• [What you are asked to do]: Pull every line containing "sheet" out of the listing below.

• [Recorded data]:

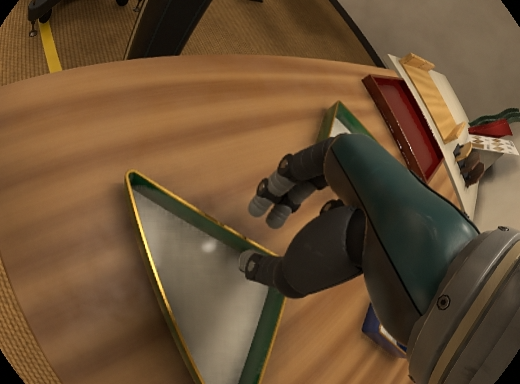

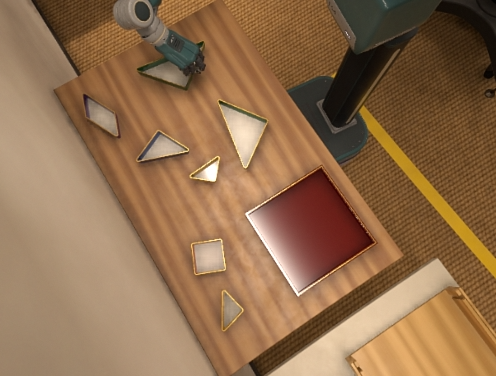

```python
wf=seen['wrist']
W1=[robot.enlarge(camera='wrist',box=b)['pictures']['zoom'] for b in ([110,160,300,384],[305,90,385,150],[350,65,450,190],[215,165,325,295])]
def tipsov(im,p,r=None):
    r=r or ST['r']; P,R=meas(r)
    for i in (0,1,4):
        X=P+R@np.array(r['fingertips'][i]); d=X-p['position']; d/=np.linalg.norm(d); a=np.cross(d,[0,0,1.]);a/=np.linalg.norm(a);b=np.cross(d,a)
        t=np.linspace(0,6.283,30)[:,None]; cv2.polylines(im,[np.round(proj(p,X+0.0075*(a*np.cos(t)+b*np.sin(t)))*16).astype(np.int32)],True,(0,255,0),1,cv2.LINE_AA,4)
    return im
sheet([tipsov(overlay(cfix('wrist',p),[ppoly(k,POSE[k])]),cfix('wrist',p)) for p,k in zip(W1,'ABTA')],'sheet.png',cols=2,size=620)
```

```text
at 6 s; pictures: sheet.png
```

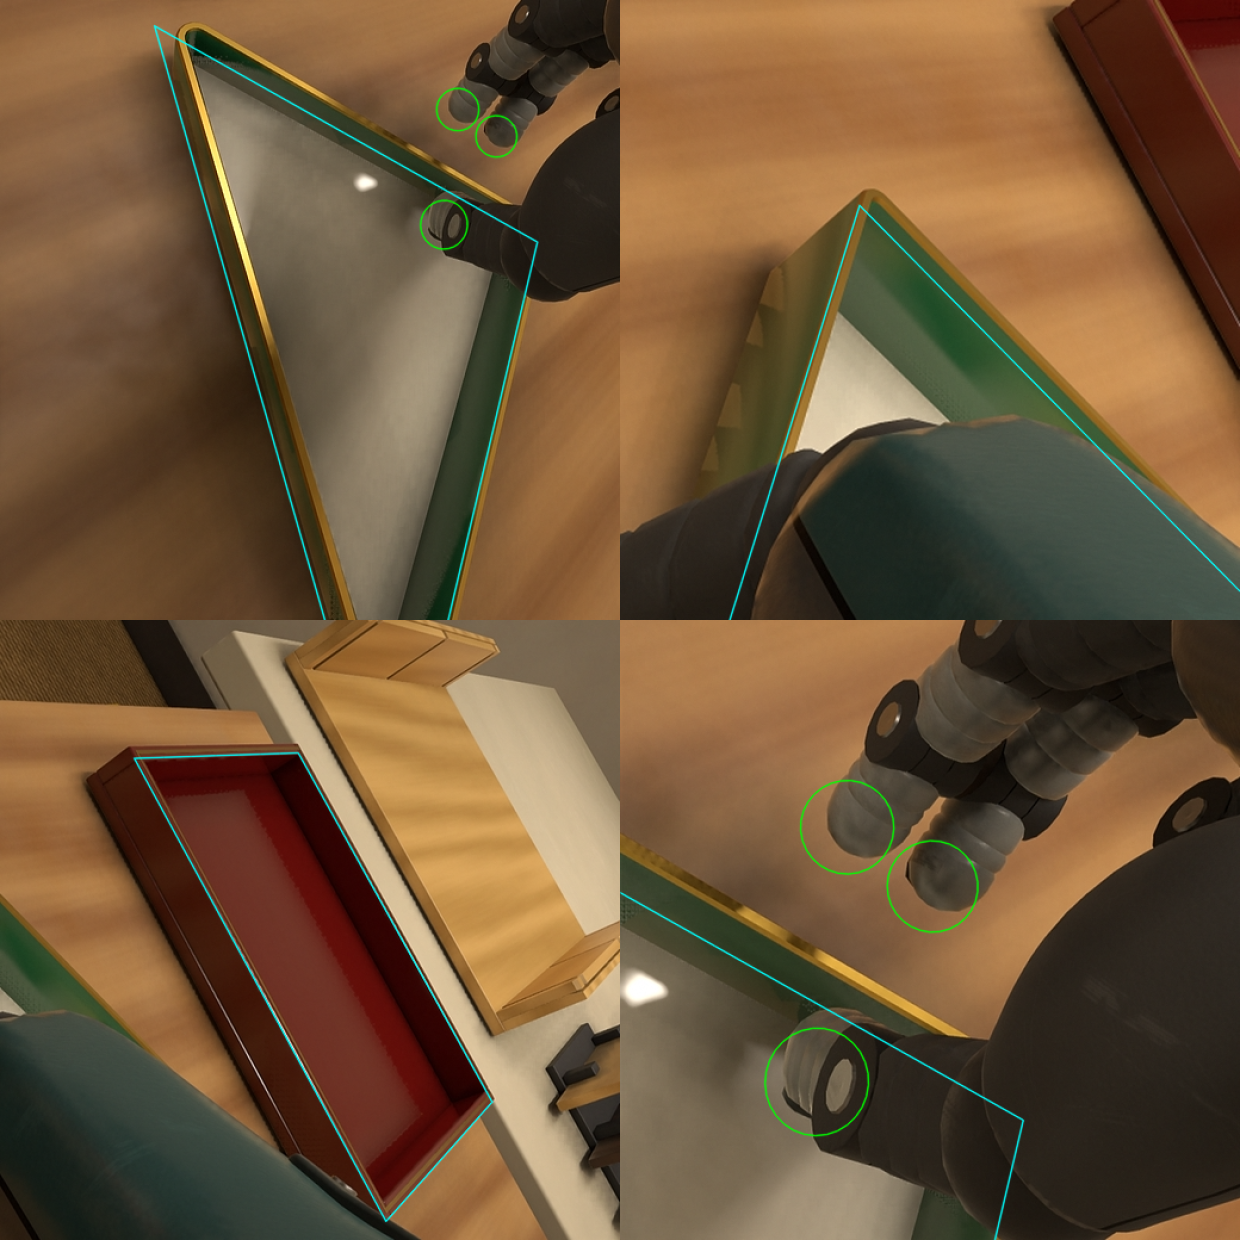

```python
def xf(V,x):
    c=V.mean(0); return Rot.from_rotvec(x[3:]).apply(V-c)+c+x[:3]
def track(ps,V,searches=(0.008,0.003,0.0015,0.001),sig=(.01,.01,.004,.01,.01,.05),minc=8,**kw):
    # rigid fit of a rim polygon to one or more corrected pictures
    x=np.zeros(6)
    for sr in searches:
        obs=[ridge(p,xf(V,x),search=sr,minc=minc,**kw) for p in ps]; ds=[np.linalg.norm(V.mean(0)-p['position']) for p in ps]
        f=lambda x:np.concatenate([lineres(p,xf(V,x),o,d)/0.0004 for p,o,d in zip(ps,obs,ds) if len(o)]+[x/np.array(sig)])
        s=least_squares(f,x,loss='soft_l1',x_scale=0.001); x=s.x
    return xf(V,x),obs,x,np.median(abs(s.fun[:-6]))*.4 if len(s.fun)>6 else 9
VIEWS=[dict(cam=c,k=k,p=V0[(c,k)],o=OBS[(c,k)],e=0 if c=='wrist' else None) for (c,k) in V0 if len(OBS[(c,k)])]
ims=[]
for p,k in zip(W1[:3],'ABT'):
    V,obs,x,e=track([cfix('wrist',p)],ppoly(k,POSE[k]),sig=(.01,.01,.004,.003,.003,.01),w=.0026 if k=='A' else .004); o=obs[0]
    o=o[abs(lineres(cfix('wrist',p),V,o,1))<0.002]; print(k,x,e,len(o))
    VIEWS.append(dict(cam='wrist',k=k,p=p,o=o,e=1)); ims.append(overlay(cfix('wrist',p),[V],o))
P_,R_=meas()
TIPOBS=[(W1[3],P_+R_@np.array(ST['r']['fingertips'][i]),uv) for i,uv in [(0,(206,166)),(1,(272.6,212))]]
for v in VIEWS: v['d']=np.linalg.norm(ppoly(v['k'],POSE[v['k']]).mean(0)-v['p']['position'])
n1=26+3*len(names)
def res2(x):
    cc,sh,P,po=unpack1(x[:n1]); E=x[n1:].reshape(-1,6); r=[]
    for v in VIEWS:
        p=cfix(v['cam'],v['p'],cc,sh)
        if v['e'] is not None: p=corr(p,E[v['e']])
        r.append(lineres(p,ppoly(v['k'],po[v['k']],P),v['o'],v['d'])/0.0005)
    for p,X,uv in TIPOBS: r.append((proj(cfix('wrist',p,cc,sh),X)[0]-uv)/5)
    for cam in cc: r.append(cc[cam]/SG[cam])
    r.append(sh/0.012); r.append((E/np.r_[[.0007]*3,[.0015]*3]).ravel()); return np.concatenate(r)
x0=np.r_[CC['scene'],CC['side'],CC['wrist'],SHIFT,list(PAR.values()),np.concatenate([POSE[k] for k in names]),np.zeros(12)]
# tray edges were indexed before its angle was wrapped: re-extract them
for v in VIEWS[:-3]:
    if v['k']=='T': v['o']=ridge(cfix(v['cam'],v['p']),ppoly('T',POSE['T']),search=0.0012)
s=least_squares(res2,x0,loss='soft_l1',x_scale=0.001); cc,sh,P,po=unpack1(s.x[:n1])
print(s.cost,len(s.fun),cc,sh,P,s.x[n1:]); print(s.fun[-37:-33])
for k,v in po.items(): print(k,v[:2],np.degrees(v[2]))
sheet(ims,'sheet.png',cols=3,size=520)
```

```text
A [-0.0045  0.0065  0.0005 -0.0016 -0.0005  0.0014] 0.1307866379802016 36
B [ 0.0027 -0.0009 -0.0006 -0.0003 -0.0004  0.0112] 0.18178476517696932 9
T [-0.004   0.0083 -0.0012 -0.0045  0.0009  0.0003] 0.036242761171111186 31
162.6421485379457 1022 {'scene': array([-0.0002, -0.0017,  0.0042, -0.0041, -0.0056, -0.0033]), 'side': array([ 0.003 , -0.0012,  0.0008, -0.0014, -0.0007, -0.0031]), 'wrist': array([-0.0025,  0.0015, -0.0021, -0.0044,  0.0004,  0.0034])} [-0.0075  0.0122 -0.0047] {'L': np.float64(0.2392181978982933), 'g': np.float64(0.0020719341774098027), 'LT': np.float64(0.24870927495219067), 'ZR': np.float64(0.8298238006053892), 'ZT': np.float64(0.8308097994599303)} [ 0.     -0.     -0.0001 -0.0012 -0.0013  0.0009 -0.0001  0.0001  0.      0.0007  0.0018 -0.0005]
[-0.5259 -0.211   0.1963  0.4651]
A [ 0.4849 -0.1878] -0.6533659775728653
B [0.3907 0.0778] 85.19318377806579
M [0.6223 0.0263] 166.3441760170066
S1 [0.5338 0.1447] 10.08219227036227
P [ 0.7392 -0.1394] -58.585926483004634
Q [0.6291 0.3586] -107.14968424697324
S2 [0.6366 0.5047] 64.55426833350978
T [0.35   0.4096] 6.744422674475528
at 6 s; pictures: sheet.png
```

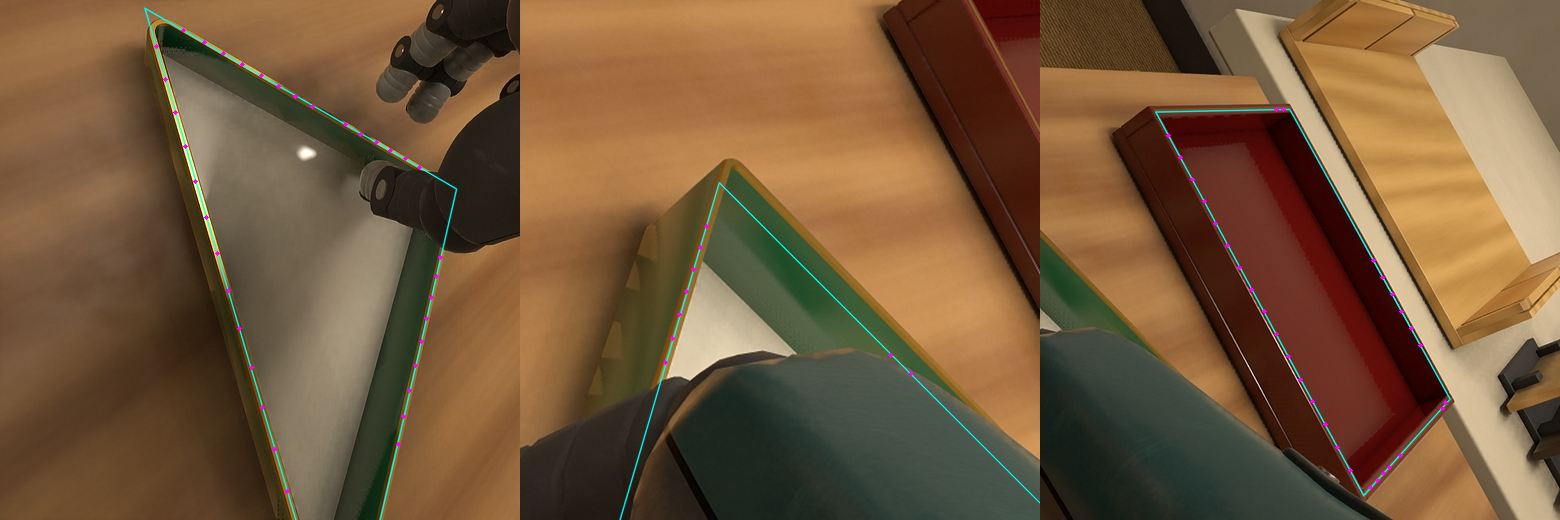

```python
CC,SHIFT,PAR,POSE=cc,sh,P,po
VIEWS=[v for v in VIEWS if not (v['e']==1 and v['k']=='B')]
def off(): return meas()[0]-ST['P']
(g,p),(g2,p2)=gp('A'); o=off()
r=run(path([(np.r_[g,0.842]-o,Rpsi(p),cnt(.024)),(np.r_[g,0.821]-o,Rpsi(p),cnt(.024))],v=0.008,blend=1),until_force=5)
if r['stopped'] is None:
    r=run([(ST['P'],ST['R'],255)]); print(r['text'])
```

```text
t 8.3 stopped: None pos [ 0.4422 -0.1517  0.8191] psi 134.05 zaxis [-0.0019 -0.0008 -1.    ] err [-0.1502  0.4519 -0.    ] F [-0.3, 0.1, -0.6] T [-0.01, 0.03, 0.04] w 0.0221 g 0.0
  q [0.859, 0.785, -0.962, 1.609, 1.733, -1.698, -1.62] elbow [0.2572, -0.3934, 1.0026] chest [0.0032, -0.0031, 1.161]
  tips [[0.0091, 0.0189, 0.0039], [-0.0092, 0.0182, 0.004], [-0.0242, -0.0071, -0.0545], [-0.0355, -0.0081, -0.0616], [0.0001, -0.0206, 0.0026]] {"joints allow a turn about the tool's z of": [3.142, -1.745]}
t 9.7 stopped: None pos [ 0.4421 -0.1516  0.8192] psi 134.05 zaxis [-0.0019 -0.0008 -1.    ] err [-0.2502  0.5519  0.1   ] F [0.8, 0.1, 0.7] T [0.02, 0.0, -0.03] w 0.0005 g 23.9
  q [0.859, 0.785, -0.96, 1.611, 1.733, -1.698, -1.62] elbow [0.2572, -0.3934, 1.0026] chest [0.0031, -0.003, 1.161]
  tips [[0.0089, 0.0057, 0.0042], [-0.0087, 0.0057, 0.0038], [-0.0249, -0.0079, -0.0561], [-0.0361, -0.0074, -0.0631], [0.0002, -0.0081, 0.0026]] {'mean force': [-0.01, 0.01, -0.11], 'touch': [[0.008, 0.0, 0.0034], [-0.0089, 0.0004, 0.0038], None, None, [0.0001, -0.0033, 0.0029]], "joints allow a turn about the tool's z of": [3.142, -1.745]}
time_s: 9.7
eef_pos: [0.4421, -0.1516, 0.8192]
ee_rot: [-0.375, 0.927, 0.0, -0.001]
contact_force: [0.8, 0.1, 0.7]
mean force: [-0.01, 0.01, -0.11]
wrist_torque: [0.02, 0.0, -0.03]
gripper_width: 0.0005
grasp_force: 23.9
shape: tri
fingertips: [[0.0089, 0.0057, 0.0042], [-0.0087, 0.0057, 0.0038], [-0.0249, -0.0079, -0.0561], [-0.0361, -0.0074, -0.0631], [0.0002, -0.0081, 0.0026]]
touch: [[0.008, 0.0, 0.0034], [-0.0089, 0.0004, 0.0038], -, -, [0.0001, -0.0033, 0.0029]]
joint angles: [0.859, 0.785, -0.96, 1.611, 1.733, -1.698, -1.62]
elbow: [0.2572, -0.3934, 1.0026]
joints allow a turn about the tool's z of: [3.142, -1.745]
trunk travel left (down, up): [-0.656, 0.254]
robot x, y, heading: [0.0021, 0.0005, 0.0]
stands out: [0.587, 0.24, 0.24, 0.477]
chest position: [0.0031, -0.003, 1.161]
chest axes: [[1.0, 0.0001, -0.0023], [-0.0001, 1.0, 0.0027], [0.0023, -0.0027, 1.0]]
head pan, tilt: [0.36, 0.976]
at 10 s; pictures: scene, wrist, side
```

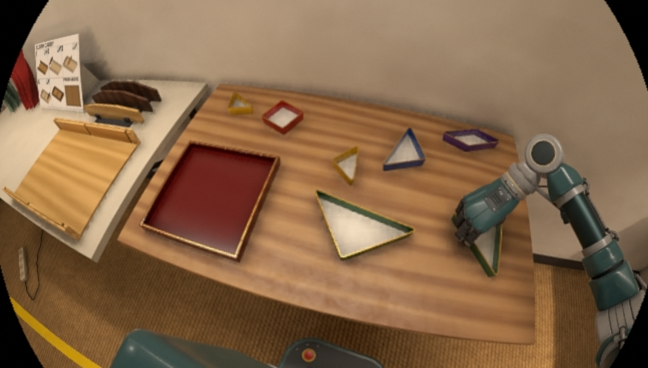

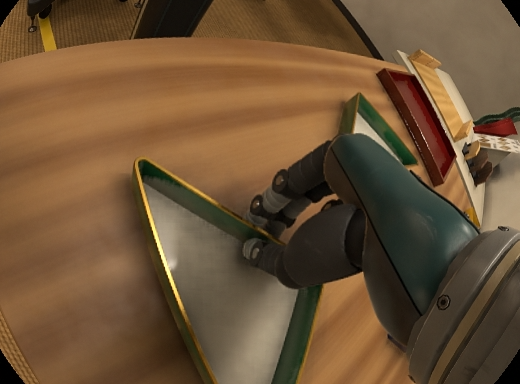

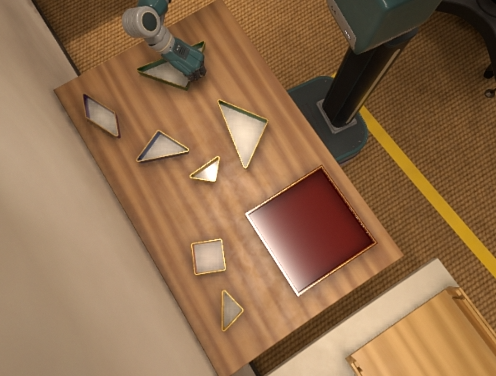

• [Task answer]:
sheet([tipsov(overlay(cfix('wrist',p),[ppoly(k,POSE[k])]),cfix('wrist',p)) for p,k in zip(W1,'ABTA')],'sheet.png',cols=2,size=620)
at 6 s; pictures: sheet.png
sheet(ims,'sheet.png',cols=3,size=520)
at 6 s; pictures: sheet.png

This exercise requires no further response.